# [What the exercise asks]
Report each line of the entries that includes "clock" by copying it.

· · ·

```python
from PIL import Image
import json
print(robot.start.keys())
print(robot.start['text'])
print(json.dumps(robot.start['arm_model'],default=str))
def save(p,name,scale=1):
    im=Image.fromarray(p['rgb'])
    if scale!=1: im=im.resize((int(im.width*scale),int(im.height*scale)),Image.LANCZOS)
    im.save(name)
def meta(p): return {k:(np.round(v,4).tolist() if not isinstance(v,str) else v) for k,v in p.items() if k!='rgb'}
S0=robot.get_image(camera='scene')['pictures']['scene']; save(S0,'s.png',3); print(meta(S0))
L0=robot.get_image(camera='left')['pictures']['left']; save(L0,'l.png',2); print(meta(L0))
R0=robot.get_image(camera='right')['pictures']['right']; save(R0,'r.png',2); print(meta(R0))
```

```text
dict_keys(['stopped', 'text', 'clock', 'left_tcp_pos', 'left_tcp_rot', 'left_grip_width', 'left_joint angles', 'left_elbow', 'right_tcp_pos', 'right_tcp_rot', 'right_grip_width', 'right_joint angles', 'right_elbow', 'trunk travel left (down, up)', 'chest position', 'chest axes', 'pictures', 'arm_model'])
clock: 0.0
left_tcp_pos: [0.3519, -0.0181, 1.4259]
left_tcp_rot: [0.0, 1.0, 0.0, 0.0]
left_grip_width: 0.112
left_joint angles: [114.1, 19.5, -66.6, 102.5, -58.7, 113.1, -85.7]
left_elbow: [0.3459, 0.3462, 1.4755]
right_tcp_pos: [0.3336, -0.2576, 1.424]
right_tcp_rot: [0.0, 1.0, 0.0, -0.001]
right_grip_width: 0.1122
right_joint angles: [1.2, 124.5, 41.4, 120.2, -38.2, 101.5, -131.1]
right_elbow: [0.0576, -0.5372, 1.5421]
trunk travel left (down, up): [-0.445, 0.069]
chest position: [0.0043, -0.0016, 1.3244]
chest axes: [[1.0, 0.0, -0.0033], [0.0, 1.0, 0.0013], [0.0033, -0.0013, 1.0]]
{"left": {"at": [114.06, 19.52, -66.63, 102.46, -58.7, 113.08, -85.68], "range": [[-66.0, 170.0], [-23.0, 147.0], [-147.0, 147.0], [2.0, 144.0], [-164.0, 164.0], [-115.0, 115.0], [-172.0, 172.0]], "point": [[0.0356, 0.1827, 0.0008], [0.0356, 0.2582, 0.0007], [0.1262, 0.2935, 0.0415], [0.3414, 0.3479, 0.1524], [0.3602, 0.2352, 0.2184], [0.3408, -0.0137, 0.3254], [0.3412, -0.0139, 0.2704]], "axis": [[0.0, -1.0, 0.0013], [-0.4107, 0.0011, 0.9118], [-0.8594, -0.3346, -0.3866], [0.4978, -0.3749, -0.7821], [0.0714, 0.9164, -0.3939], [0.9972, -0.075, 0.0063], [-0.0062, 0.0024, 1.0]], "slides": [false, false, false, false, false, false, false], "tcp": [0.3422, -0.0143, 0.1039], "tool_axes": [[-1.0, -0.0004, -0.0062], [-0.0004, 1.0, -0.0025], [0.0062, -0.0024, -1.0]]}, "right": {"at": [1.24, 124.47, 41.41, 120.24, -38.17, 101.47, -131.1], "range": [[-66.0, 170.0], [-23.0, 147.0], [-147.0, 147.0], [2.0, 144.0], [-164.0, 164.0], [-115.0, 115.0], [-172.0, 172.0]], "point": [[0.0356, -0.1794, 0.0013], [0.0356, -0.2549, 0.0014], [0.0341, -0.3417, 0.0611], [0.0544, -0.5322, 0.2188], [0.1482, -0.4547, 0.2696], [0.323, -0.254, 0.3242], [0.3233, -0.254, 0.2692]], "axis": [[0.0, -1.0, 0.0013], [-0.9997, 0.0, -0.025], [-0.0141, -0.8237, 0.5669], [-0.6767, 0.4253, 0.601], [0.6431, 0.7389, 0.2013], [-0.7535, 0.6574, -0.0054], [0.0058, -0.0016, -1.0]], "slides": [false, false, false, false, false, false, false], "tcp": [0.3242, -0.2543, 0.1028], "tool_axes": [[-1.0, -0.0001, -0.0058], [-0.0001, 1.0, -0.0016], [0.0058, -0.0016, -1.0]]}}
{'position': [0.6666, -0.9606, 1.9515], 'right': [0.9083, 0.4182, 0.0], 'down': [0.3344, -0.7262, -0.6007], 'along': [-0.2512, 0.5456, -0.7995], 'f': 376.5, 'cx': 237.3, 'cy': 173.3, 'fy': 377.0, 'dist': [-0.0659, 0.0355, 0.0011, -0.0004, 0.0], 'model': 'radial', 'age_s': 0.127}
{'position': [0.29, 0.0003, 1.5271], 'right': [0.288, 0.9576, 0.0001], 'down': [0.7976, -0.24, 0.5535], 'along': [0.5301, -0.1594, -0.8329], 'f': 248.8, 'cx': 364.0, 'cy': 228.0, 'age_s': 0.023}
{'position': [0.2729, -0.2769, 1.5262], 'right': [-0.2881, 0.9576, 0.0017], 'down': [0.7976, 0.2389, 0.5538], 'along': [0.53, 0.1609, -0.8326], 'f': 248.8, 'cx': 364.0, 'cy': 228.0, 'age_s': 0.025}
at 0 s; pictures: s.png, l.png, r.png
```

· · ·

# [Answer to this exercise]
dict_keys(['stopped', 'text', 'clock', 'left_tcp_pos', 'left_tcp_rot', 'left_grip_width', 'left_joint angles', 'left_elbow', 'right_tcp_pos', 'right_tcp_rot', 'right_grip_width', 'right_joint angles', 'right_elbow', 'trunk travel left (down, up)', 'chest position', 'chest axes', 'pictures', 'arm_model'])
clock: 0.0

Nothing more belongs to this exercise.